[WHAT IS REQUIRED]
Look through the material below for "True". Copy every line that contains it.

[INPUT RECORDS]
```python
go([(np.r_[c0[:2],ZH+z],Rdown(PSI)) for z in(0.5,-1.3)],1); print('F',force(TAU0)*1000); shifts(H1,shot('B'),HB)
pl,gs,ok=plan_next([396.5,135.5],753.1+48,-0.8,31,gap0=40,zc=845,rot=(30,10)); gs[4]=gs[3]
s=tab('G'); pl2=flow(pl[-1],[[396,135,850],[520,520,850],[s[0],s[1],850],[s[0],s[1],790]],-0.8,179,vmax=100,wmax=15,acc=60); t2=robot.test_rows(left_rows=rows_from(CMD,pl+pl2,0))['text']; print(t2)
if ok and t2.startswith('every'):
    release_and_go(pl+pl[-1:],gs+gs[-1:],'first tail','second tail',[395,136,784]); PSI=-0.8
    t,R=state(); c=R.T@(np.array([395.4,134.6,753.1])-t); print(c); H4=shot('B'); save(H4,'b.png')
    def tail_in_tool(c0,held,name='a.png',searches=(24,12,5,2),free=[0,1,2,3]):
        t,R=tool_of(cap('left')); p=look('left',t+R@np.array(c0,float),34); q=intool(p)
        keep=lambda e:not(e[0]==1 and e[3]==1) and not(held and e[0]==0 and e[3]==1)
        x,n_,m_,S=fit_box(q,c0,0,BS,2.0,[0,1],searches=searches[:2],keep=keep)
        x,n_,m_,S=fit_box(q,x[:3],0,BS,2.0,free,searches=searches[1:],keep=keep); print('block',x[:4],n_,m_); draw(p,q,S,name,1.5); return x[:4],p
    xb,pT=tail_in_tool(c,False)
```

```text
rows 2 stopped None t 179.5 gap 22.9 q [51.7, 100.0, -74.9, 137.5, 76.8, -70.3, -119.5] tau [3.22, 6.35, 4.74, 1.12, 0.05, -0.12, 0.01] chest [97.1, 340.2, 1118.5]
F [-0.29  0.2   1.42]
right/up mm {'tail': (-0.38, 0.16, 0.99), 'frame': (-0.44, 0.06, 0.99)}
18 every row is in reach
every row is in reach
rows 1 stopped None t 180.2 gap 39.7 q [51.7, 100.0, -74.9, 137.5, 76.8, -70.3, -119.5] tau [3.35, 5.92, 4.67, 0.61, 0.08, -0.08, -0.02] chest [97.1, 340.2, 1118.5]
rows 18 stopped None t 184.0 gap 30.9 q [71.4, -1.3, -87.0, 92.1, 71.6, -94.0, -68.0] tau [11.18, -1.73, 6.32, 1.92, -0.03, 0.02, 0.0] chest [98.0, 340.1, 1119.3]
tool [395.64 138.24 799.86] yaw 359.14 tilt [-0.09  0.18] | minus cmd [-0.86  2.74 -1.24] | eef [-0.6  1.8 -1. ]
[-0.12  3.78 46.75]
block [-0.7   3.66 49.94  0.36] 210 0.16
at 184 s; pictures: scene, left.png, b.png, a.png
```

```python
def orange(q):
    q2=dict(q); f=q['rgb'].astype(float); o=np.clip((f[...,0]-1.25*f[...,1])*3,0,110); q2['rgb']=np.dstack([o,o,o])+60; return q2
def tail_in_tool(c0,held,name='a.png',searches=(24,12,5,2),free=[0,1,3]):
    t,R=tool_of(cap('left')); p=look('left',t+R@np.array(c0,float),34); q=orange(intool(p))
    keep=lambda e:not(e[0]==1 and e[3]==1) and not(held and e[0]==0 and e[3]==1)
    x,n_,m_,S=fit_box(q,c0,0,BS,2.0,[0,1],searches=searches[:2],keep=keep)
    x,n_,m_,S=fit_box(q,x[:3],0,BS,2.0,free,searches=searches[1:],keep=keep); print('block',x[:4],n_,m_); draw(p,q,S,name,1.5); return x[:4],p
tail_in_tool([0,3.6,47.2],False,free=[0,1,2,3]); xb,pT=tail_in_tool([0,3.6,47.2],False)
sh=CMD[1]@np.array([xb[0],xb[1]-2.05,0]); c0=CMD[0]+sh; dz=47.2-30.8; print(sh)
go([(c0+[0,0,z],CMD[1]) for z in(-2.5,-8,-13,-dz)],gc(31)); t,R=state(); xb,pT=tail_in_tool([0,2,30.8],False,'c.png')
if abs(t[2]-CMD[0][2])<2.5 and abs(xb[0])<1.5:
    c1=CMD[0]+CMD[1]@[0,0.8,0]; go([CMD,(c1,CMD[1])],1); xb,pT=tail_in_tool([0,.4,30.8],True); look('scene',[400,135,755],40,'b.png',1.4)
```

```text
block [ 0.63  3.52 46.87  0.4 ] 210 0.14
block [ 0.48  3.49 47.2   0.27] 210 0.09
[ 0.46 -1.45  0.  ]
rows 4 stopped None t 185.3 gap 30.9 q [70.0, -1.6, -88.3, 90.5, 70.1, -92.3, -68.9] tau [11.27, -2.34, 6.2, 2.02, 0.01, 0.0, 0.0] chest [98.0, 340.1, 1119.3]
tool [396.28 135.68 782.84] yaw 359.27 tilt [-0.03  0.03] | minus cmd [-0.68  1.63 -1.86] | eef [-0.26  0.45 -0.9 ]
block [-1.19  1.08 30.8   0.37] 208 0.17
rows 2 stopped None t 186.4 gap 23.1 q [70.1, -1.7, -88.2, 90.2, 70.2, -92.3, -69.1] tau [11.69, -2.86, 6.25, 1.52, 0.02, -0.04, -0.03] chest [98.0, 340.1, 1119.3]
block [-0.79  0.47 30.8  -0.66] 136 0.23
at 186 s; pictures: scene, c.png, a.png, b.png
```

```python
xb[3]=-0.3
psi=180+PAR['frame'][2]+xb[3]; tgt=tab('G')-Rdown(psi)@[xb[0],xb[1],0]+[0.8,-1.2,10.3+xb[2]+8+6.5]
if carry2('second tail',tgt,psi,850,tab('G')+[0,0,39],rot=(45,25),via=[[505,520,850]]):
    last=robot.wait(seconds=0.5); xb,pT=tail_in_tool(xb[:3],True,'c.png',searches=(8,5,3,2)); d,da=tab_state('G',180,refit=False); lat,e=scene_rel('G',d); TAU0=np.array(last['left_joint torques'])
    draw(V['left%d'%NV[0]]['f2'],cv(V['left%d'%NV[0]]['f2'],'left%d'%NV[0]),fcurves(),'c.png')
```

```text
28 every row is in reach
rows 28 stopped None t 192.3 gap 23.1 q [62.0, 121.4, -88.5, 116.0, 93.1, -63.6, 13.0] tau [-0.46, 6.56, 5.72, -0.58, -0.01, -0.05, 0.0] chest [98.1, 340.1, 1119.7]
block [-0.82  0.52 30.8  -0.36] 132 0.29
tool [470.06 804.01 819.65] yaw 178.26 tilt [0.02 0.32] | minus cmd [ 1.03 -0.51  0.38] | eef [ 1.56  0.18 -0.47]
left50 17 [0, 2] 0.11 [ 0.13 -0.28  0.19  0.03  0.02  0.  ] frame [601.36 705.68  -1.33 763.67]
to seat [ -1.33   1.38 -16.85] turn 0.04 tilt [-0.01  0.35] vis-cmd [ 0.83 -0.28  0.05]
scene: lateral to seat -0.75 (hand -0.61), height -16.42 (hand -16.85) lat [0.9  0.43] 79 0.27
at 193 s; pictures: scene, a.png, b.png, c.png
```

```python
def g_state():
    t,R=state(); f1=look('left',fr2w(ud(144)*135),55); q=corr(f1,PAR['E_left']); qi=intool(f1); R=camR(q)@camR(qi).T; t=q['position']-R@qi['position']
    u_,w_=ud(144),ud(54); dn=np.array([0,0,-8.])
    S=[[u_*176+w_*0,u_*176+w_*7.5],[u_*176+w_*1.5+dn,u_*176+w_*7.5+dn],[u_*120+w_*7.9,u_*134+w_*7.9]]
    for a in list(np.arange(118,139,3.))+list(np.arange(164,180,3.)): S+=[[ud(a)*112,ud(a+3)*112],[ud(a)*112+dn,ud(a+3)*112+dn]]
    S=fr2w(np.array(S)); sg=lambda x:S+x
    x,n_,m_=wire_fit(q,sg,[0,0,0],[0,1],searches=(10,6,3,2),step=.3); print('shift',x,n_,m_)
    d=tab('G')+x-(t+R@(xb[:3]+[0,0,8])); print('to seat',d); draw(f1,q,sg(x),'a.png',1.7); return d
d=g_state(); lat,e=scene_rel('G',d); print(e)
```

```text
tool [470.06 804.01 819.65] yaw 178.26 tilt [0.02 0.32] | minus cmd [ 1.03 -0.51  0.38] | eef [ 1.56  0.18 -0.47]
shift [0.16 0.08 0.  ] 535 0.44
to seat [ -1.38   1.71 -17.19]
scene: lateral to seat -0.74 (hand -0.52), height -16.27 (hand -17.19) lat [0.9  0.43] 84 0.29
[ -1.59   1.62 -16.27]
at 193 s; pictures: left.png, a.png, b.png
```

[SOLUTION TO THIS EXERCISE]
    c1=CMD[0]+CMD[1]@[0,0.8,0]; go([CMD,(c1,CMD[1])],1); xb,pT=tail_in_tool([0,.4,30.8],True); look('scene',[400,135,755],40,'b.png',1.4)
    last=robot.wait(seconds=0.5); xb,pT=tail_in_tool(xb[:3],True,'c.png',searches=(8,5,3,2)); d,da=tab_state('G',180,refit=False); lat,e=scene_rel('G',d); TAU0=np.array(last['left_joint torques'])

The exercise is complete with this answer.